無作為化療法に曝される前に、多くの患者において、ULNよりも高い膵臓酵素の濃度が増加することが観察されている。最近、他のいくつかのグループ(34,35)によって報告されているこの知見は、膵臓の高血圧症と2型糖尿病との関連を示唆している。さらに、デュラグルチド(ベースライン値から11〜21%)、エキセナチド、およびシタグリプチンに暴露されると、膵臓酵素における軽度、慢性、可逆性の時間依存性の上昇が報告されている。同様に、AWARD-6では、リラグルチドは、1.5mg用量(20)よりも大きい膵臓酵素のレベルの増加と関連していた。デュラグルチド単剤療法とメトホルミン治療とを比較したAWARD-3では、メトホルミンで酵素の中央値濃度の上昇も観察された。しかしながら、この試験においてプラセボ群が存在しないことは、メトホルミンの効果に関する信頼できる結論を排除する。特に、デュラグルチドを投与された患者の上昇は、4週間の安全性追跡調査の終了時にベースラインレベルに近づく傾向があり、その間に患者は投薬を中止していた。類似の結果が最近他の人によって報告されている(36)。これらの変更について明確な説明はできない。複数の分析(データは含まれていない)では、ベースラインの膵酵素状態に基づくか、またはあるカテゴリーから次のカテゴリーに上方にシフトする患者の発生率における腎機能に基づく差異を観察しなかった。上記のように、外因性または内在性リガンドの濃度を増加させることによるGLP-1受容体の慢性刺激は、腺房細胞からの消化酵素の放出を増強することを示唆することができる。この相互作用はまた、系のいくつかのセクションで発現されるGLP-1受容体を介してインクレチンによって調節され得る外分泌膵臓分泌の調節における自律神経系の副交感神経部分(3,37)を含む。別の仮説は、いくつかの動物モデル(38,39)に示されているGLP-1媒介膵質量の増加が、全身循環への放出に利用可能な膵臓酵素の量を増加させることである。また、高血圧症は、無作為化療法の作用、例えば上部消化管運動の変化または食物摂取または体重の変化によって引き起こされる変化に対する生理学的調整のマーカーであり得る。この調整は、生理学的胃腸膵臓シグナル伝達の変化を伴い得る。 AWARD-5のようなシタグリプチンによる膵酵素レベルの上昇はこれまでに報告されていない。メカニズムを描写する必要がある(40)。

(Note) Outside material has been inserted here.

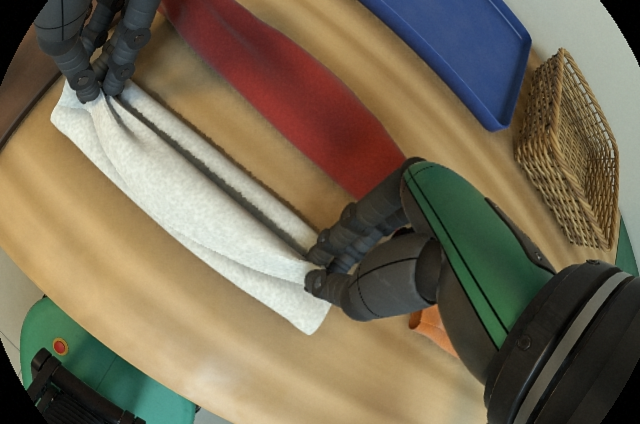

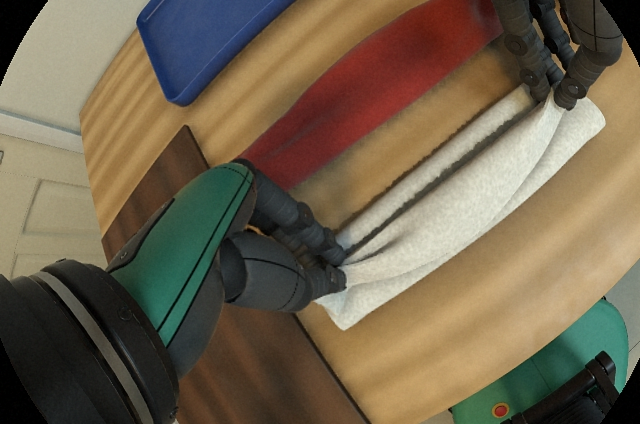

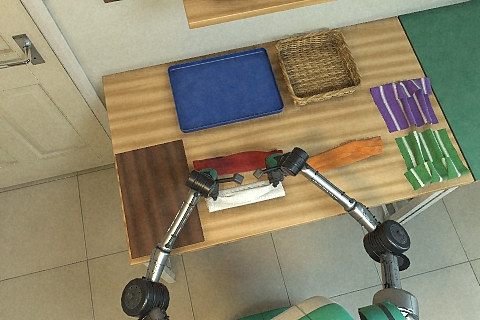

この報告書で提示された評価の重要な制限は、サンプルサイズであり、デュラグルチド開発プログラムで研究された様々な抗糖尿病治療による急性膵炎の危険性を決定的に特徴付けるほど大きかった。含まれる試験の少なくとも一部において、曝露期間は、外分泌膵臓に対する様々な治療に対する長期間の曝露の影響に関する決定的な結論には短すぎるかもしれない。

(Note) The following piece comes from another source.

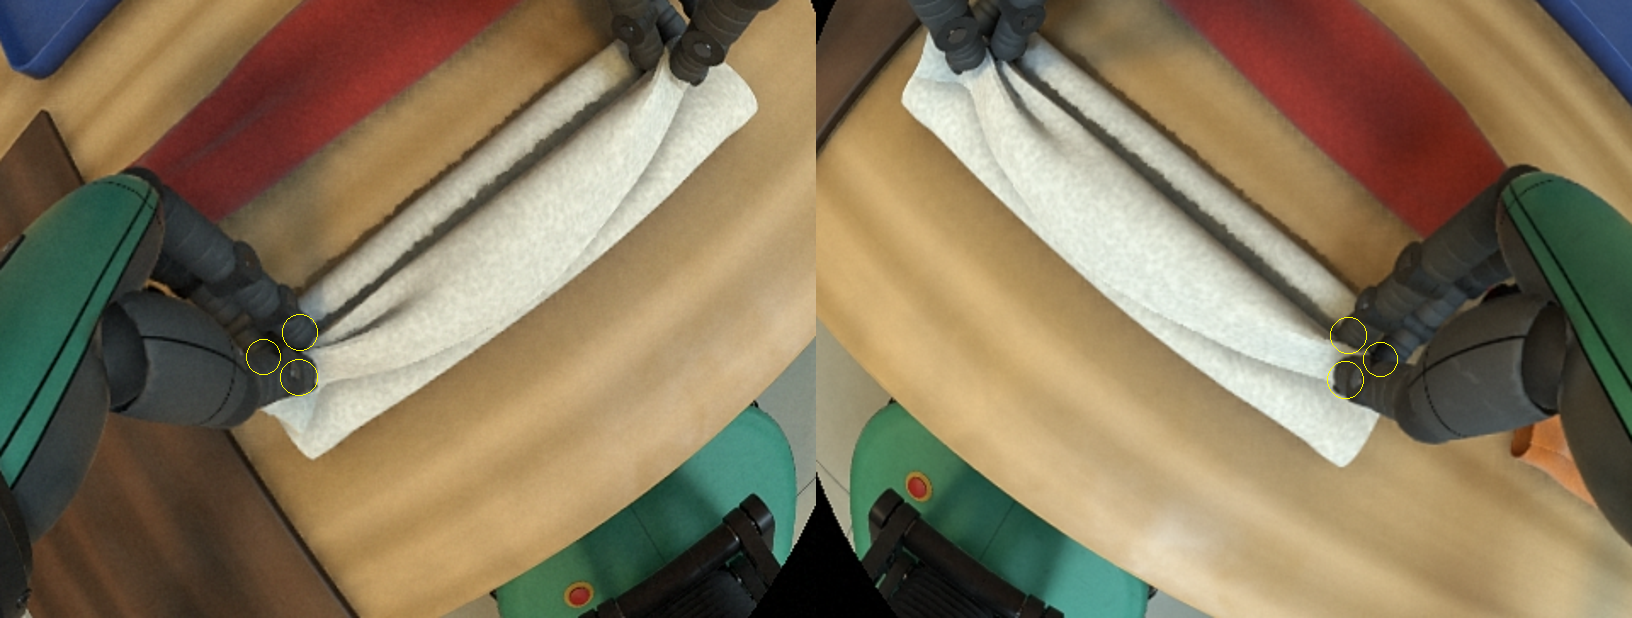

結論として、9回の第2相および第3相試験のデータは、1週間に1回のGLP-1受容体アゴニストであるデュラグルチドで治療した患者における急性膵炎のリスク増加を示唆していない。膵酵素の反復測定の使用は、急性膵炎のエピソードを予測するための無症候性患者の日常的検査において、臨床的価値が限られている。